Preimplantation Genetic Diagnosis (Aneuploidy Screening) There is significant evidence that implantation failure in women of advanced maternal age is closely linked to embryonic aneuploidy. Utilizing blastomere biopsy we saw even in embryos judged to be of good quality, aneuploidy rates were 4.0%, 9.4%, and 37.2%, in women aged 20-34, 35-39, and 40-47 years, respectively.

Methods have been developed for the detection of aneuploidy in older women undergoing IVF-ET. These methods were developed to improve the implantation efficiency, reduce the spontaneous abortion rate, as well as decrease the incidence of chromosomal abnormalities at term.
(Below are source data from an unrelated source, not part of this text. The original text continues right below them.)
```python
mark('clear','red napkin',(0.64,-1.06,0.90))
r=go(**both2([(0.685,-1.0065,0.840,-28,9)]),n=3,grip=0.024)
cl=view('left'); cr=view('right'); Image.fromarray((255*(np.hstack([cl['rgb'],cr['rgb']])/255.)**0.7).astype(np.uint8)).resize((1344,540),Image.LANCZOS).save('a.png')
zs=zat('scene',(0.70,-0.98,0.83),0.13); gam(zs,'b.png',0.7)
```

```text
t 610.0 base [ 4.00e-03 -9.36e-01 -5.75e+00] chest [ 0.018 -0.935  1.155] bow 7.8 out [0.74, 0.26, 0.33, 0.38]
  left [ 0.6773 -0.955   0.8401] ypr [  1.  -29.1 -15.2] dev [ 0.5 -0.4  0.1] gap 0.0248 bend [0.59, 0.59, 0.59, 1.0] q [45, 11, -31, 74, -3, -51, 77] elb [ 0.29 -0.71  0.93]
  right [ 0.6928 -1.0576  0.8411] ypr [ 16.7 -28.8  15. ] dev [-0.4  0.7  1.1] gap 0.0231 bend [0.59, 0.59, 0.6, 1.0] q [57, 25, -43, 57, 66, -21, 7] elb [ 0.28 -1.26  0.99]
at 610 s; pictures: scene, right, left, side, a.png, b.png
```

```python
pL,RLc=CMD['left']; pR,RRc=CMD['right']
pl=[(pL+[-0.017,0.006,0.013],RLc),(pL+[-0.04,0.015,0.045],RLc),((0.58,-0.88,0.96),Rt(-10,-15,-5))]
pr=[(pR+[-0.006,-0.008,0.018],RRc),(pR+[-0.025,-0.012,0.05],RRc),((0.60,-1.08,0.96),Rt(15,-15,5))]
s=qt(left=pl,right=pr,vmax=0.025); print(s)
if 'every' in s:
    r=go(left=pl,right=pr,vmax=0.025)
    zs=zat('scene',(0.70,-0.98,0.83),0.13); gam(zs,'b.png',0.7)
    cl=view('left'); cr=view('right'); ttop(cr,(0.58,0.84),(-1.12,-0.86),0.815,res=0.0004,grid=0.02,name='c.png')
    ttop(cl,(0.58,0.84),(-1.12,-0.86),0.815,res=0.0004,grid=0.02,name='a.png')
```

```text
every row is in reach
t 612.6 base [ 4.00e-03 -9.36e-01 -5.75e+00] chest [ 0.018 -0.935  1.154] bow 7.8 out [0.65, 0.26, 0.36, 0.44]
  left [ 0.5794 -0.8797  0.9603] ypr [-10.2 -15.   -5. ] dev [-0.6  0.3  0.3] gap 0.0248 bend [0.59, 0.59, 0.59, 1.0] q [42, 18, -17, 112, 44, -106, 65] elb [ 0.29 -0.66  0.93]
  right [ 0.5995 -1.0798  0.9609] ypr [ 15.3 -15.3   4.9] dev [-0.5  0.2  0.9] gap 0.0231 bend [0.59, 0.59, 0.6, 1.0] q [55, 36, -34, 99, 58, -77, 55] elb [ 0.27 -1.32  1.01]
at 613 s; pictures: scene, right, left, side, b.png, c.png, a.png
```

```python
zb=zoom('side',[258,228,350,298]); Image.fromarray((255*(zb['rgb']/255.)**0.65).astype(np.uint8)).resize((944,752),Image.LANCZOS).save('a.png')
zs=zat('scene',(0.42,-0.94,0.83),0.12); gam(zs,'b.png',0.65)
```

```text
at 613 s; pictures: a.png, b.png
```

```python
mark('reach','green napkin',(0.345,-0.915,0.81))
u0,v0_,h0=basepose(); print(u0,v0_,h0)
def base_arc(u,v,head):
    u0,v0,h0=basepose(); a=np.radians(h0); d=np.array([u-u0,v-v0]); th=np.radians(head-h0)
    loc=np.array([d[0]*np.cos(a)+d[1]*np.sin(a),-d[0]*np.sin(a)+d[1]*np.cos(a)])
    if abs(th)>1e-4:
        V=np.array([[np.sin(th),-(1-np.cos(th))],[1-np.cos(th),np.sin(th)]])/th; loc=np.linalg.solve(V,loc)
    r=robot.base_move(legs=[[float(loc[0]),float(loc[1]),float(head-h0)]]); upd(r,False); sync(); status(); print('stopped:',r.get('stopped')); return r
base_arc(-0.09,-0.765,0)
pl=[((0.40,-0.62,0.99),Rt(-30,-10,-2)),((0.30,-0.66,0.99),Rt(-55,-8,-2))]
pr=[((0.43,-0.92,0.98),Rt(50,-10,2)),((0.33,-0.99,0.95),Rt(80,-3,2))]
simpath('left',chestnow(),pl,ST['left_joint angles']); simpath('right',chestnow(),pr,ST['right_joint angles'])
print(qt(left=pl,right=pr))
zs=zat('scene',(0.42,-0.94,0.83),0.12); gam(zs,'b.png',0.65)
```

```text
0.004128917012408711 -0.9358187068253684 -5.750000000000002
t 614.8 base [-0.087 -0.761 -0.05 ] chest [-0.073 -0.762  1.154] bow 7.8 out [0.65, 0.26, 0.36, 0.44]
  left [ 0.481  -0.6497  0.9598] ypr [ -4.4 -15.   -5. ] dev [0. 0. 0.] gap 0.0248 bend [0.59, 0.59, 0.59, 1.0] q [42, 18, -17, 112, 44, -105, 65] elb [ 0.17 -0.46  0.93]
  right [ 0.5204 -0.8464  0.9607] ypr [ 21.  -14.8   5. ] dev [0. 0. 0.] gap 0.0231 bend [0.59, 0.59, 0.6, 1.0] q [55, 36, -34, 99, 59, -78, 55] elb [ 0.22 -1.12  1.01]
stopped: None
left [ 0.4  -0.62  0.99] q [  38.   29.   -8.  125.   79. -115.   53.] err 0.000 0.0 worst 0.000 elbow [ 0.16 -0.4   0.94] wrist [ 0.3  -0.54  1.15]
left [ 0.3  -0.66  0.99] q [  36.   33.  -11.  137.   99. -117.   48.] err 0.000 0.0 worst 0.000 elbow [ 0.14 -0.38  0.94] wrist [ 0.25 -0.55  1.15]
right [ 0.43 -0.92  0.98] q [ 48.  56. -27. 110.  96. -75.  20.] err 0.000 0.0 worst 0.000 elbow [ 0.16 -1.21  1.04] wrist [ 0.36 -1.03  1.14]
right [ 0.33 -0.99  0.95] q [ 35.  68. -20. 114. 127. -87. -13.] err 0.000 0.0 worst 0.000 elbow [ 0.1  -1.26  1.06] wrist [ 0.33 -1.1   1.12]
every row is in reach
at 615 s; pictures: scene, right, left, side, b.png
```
The first method is FISH technique.

Recent work has included the use of comparative genomic hybridization (CGH) on single blastomeres for the purpose of aneuploidy screening, which allows for the simultaneous assessment of every chromosome in single interphase cell. Chief limitations of single-cell CGH are that it is complex and requires 3-4 days to complete, thereby requiring initial freezing of biopsied embryos and later thawing prior to transfer.

The use of first polar body analysis for aneuploidy detection has also been proposed as an alternative to blastomere analysis, which is hampered by the inability to diagnose paternally derived chromosome abnormalities as well as those resulting from postfertilization events.

However, recent RCTs found that there was no evidence of a beneficial effect of PGS on the live birth rate after IVF. It was concluded that application of PGS should be evaluated carefully before their introduction into clinical practice.